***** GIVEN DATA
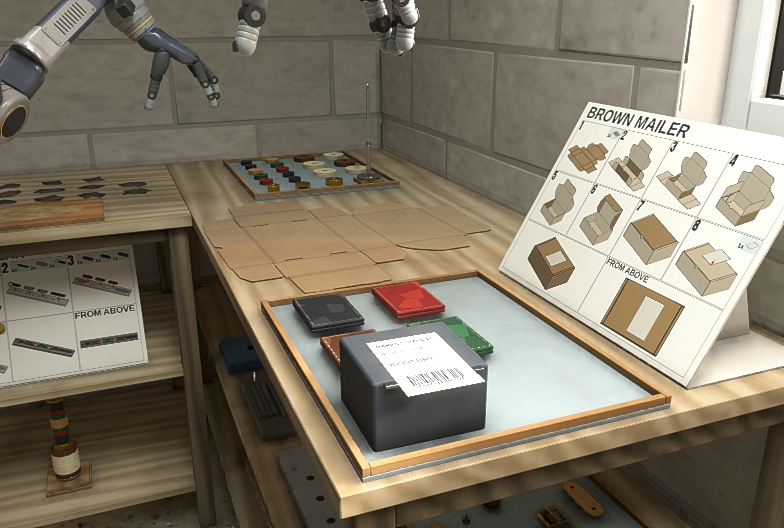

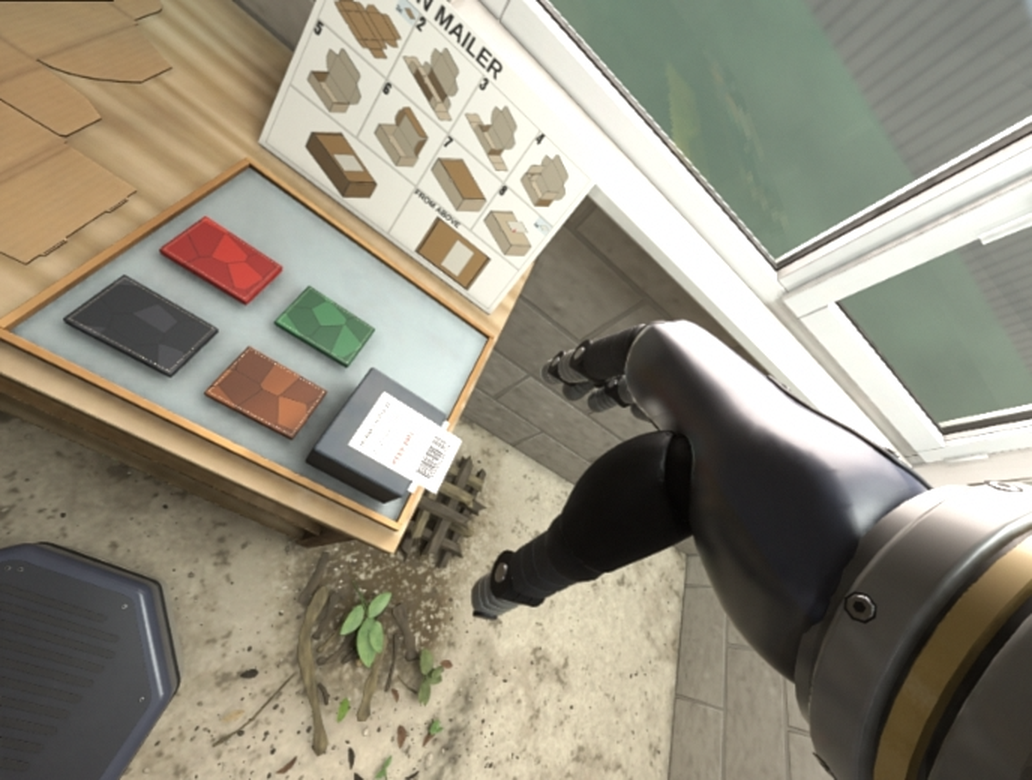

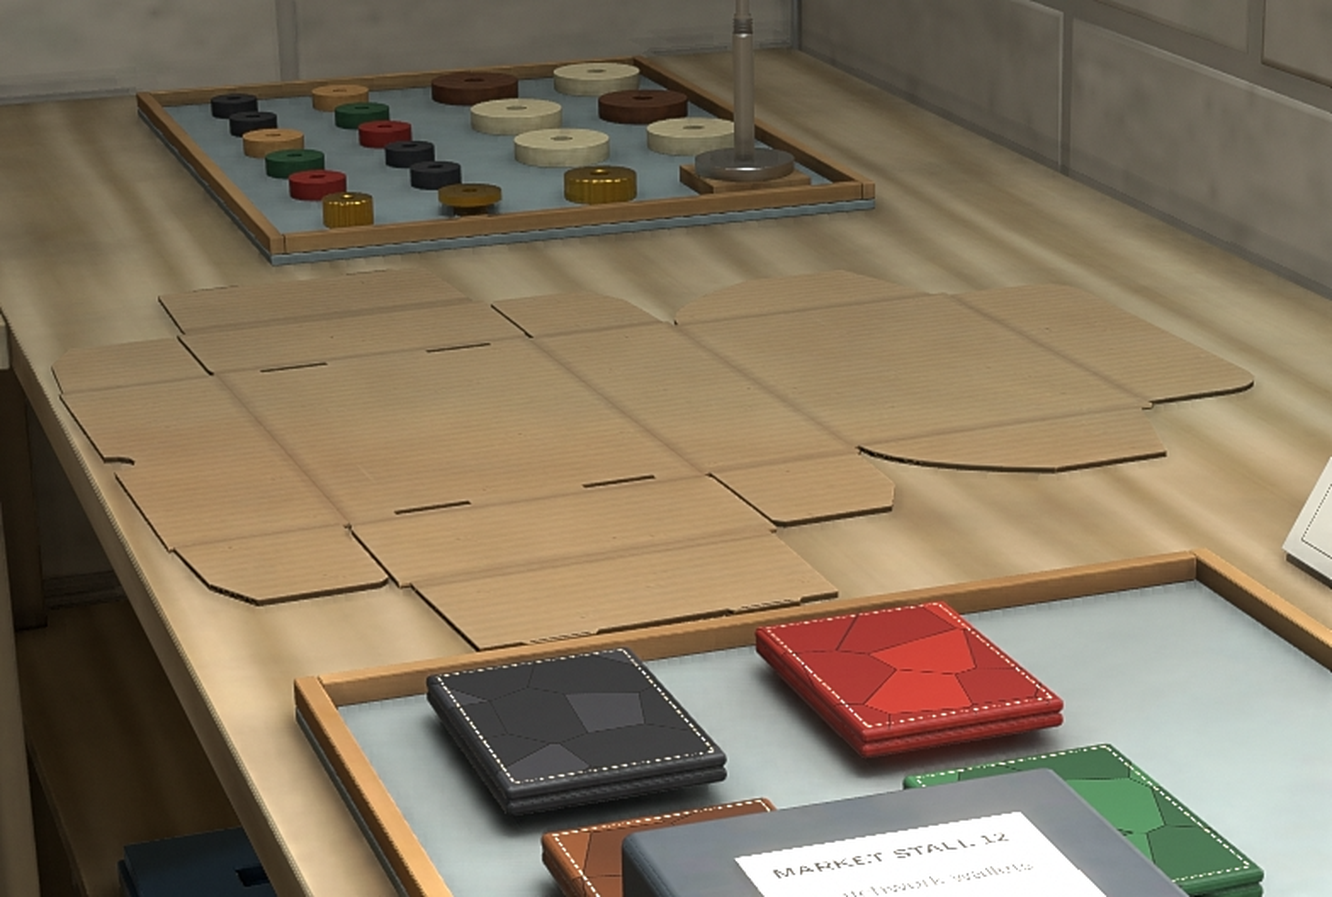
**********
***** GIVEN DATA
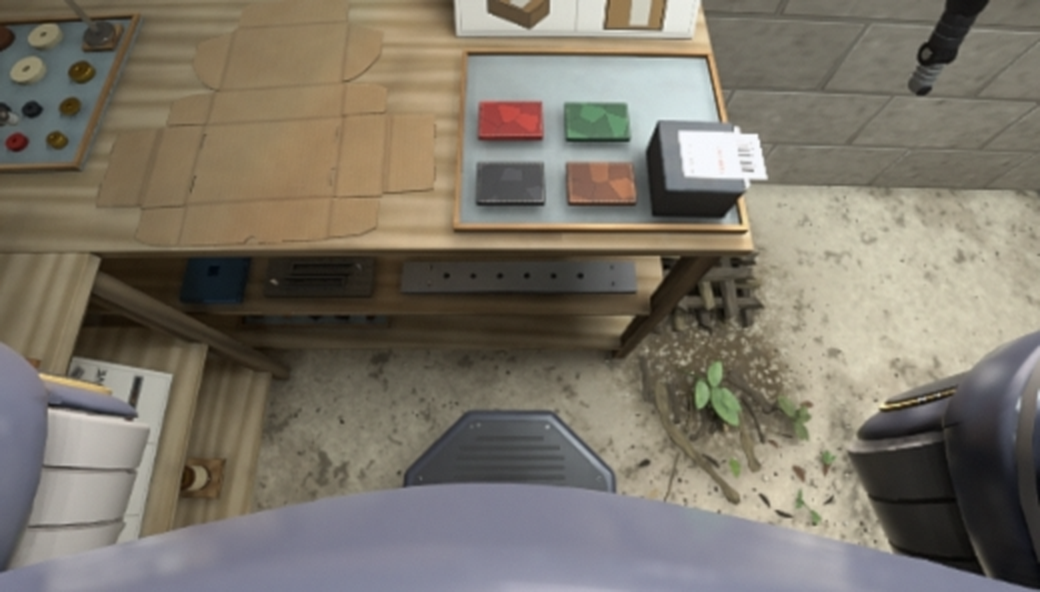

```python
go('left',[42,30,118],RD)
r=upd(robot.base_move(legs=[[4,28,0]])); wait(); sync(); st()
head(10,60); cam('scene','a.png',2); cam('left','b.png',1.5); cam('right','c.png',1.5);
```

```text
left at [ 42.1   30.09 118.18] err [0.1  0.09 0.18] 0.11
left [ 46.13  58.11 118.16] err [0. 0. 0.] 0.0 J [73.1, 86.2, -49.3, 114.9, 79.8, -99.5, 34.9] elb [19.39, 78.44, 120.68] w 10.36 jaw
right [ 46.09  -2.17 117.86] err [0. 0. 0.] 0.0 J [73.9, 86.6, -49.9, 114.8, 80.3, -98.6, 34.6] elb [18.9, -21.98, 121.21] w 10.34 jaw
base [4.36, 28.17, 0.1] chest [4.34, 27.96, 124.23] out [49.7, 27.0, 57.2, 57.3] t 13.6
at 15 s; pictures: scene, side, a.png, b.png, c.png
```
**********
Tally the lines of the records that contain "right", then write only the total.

2